Author: Gayle Tzemach Lemmon, Senior Fellow for Women and Foreign Policy
October 15, 2012
Fast Company


In 2010, Ahmad Reza Zahedi started a website design business called TechSharks. It was the realization of a longtime dream for Zahedi, 30, a modest, soft-spoken man who sports a short ponytail and who, like so many other tech entrepreneurs, fell in love with computing as a teenager. He recalls with undimmed wonder the summer day 16 years ago when an older brother brought home three boxes. Inside one was a keyboard. Another held a 14-inch monitor. The third, a computer case with everything else. The Zahedi family's first PC "was terrific for me," he says.

Better yet was an accompanying gift just for him. "It was a book about learning Pascal," says Zahedi. "I started learning programming, and I would sit and work on the computer all day long. I never got tired." He improved his coding skills online, and he played games--lots of them. "I love games too much," he says bashfully. "I have finished Crysis, Call of Duty 4: Modern Warfare, Battlefield 3, and every version of Angry Birds."

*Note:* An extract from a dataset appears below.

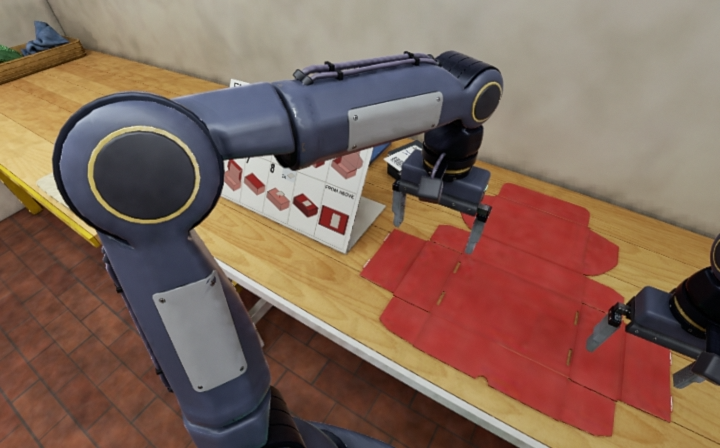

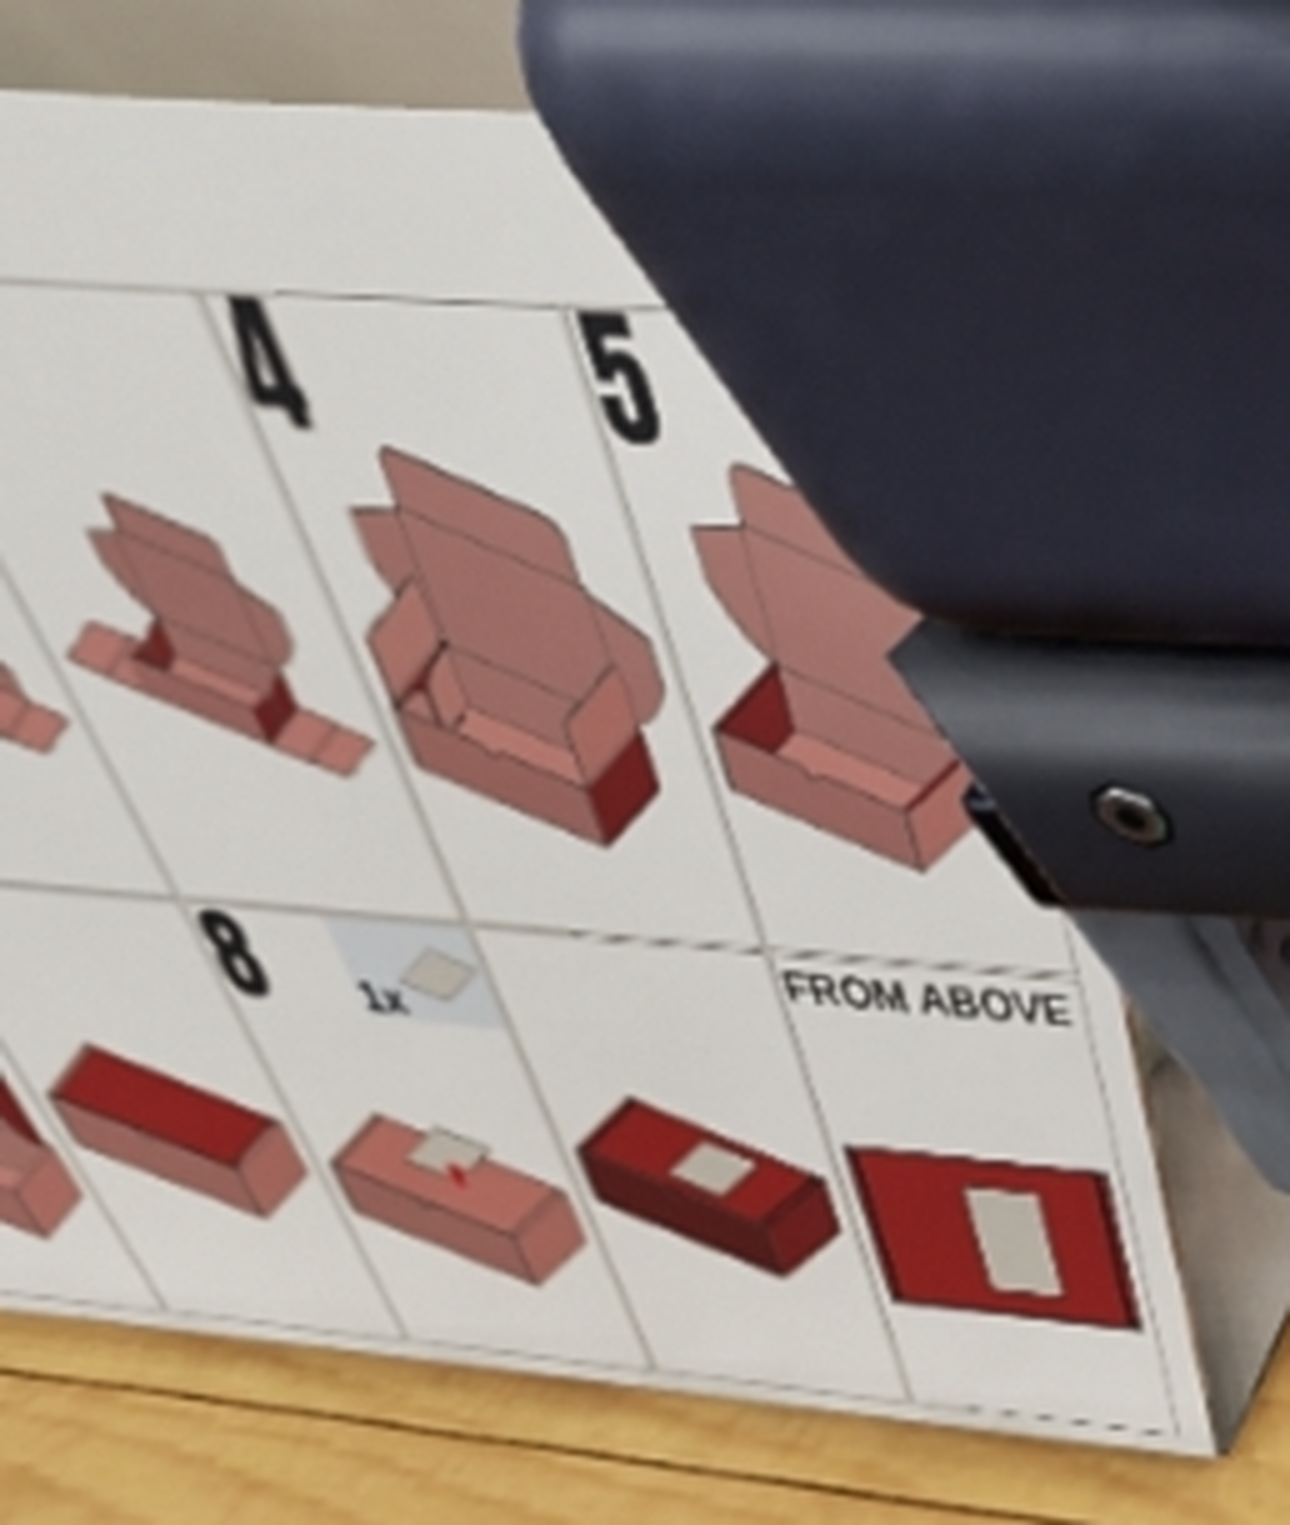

At first, TechSharks's prospective clients shared none of Zahedi's passion or sophistication. Few understood the value of what he was selling. "When we met with customers," he says, "we had to explain the difference between emails and websites, what is hosting, what is a domain." But in 2011, the business nearly broke even. This year, Zahedi has expanded his staff to seven and expects revenue to double, to $50,000. What may seem a pittance in this era of multimillion-dollar funding rounds is, for Zahedi, a triumph. You can't measure his success by Silicon Valley's standards. They don't apply in the valley where he's based, 12 time zones away in Kabul, Afghanistan.